Many thanks to Janet Boren Campbell for the lovely bee photo!

This blog entry was also posted on my official Facebook page on Monday, January 11, 2021.

8 Responses »

  1. Wishing you the very happiest birthday, Diana!

  2. hi
    I’m French now a retired English teacher . I came across your books through the Netflix serie Outlander which I enjoyed very much. Then I bought the books which were not part of the serie and I have read them all “thanks” to the lockdown we faced last spring and again this fall . Now Iam dying to read the last one “go and tell the bees ” but unfortunately the epidemic seems to have put a lot of things at a stand still . So as a way to help me wait I read the excerpts you allow us access to but Iam still eager to know when the book is due to be published as apparently the new season of Outlander seems to suffer delays due to that same virus
    friendly yours

    • Hi,

      Nice to hear from you!

      But as Diana and I have said a quad-jillion times, the publication date will be prominently announced on her webpages when known!

      To all dear readers who ask this question: I feel like I am stuck in a time loop, running round and round in a giant gerbil wheel, answering the same question over and over. Many readers asking when BEES will be released over and over does NOT make the process any faster! Please free me by reading the posts Diana has written about the publishing process, etc.
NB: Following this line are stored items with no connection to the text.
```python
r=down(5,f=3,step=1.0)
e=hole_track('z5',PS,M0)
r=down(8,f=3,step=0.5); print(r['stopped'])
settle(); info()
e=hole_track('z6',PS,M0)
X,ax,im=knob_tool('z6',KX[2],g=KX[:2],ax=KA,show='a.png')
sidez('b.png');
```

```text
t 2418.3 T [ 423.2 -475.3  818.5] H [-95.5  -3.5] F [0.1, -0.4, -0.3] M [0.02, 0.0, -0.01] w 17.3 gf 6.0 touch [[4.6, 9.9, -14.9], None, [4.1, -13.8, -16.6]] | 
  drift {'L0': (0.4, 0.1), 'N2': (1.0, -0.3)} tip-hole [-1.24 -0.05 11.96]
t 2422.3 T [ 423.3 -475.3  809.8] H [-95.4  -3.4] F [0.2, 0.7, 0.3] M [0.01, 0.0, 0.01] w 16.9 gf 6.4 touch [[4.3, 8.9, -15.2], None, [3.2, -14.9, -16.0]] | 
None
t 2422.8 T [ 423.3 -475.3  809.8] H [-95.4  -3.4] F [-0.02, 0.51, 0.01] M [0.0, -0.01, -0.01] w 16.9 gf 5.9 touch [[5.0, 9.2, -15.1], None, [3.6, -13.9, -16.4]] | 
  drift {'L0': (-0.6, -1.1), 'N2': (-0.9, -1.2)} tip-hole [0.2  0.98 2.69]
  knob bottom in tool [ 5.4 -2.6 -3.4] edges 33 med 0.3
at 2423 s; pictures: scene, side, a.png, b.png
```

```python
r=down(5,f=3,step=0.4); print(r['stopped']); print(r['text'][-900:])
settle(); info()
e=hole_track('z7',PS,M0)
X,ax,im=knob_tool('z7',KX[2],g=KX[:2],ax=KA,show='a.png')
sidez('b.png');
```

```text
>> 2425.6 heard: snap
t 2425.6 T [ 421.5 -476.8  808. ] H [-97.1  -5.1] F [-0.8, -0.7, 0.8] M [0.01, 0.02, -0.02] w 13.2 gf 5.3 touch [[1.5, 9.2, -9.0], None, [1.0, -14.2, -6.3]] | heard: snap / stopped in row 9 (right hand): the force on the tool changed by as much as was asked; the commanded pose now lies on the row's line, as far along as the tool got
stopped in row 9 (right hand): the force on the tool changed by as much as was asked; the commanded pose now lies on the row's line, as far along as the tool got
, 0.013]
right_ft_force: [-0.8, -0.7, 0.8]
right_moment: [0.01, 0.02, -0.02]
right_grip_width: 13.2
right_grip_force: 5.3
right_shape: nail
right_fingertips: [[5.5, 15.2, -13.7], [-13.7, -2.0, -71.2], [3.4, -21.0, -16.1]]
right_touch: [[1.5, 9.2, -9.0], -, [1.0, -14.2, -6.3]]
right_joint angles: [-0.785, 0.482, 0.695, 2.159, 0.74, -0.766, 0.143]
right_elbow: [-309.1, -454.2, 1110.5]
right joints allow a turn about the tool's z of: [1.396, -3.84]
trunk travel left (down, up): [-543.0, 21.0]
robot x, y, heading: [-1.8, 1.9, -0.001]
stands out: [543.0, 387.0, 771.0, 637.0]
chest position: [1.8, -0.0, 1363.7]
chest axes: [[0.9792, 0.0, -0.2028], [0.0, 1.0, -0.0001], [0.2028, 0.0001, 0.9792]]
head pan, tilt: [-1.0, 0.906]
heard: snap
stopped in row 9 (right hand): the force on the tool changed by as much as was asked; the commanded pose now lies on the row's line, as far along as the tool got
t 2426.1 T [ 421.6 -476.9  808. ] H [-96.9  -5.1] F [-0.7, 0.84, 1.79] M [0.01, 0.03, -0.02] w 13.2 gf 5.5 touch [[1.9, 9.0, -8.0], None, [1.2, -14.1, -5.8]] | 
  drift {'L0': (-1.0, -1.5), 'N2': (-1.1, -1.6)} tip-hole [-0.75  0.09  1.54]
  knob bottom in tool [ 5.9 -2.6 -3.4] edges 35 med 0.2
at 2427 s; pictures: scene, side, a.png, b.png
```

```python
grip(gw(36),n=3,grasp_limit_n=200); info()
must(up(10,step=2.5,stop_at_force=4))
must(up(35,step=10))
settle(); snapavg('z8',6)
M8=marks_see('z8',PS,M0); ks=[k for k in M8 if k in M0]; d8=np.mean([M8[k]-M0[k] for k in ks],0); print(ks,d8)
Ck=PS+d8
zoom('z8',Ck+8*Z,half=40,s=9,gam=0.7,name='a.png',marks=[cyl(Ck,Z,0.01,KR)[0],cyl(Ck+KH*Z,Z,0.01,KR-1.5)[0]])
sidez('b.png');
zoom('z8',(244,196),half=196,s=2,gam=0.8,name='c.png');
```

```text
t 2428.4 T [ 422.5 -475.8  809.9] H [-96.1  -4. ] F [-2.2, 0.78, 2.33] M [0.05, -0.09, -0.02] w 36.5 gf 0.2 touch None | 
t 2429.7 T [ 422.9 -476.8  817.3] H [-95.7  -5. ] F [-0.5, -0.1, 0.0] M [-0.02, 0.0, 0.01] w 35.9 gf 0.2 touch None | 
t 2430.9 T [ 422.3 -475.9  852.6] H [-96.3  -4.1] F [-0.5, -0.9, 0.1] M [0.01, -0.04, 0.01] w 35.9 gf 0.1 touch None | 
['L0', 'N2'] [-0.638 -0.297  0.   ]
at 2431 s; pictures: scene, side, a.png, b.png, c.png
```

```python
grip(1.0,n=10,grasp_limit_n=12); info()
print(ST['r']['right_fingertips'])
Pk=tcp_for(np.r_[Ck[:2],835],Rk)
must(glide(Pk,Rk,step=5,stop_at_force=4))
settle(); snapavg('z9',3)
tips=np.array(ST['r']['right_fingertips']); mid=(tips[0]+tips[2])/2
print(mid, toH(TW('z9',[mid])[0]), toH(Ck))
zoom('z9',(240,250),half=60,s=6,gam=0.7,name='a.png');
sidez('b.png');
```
      Love you all, but my legs are tired… :-)

      Ever hopeful,

      Loretta M.
      Diana’s Webmistress

      P.S.: Lately I’m answering and approving many readers’ web comments because Diana is busy finishing BEES — and today she is enjoying chocolate on her 69th birthday. She does read all of your comments submitted.

      • Thank you for the work you do, Loretta! Happy New Year to you too! Love these tidbits provided under the Daily Lines! I am being patient (as patient as is possible!) so please give your legs some rest!

        Thank you again!

  3. Happy Birthday Diana.

    I have been working my way though the audiobook versions of the books again. Even though I have read or listened to them many times I always discover something new. I am continually (thrilled, impressed, delighted) by the depth and richness of the stories. I feel as though I am visiting with old friends. I’m glad for the little snippet from Bees that have been posted, but I’ll be patient waiting for the book because I’m sure the next book will be as full of deliciousness as the others.

  4. Happy happy birthday Diana,
    I am so grateful for these little snippets getting us through until the next book is ready for us- I know we are so ready for it! I really appreciate the amount of depth and research that goes into these artworks and so I keep reminding myself of how much goes into writing and birthing a book. So wonderful to have you here on this earth Diana and to see what an impact you and your stories have had on so many. Enjoy your chocolate and hope you have a very sweet cozy capricorn day. My birthday was only a few days ago so sweet to think that we are both Capricorns :)

  5. Diana,
    The happiest of Birthdays To you!! Hope it has been a day of joy and health spent with the ones you love! All the best!

    Brenda Peterson

  6. Happy birthday Diana. Hope you enjoyed your family and have a good and peacefull year. I too had my birthday at 11 january, actual 57 years. I enjoy your books and read them in spanish and english a lot of times. I am a Doctor, pediatrician, in Chile, and love your search and well described diseases and treatment available on those times.